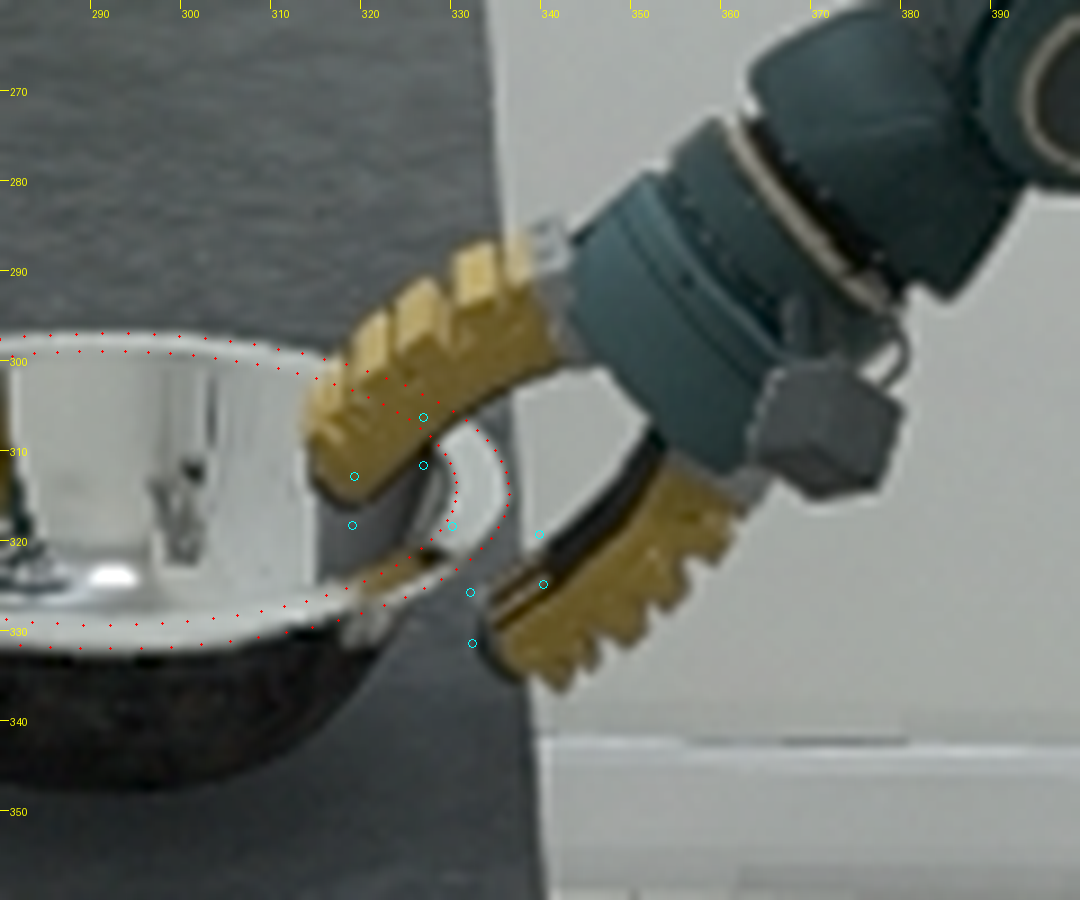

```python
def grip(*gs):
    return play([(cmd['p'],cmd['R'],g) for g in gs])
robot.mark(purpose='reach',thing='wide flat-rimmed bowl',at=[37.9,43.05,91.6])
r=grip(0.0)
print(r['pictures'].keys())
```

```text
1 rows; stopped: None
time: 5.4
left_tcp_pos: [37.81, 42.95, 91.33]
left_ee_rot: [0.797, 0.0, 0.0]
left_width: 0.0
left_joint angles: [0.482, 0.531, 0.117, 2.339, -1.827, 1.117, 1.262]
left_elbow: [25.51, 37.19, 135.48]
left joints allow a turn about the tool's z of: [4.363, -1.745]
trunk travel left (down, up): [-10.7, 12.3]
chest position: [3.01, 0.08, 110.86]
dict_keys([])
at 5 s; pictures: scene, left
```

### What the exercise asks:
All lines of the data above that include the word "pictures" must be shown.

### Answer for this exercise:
print(r['pictures'].keys())
at 5 s; pictures: scene, left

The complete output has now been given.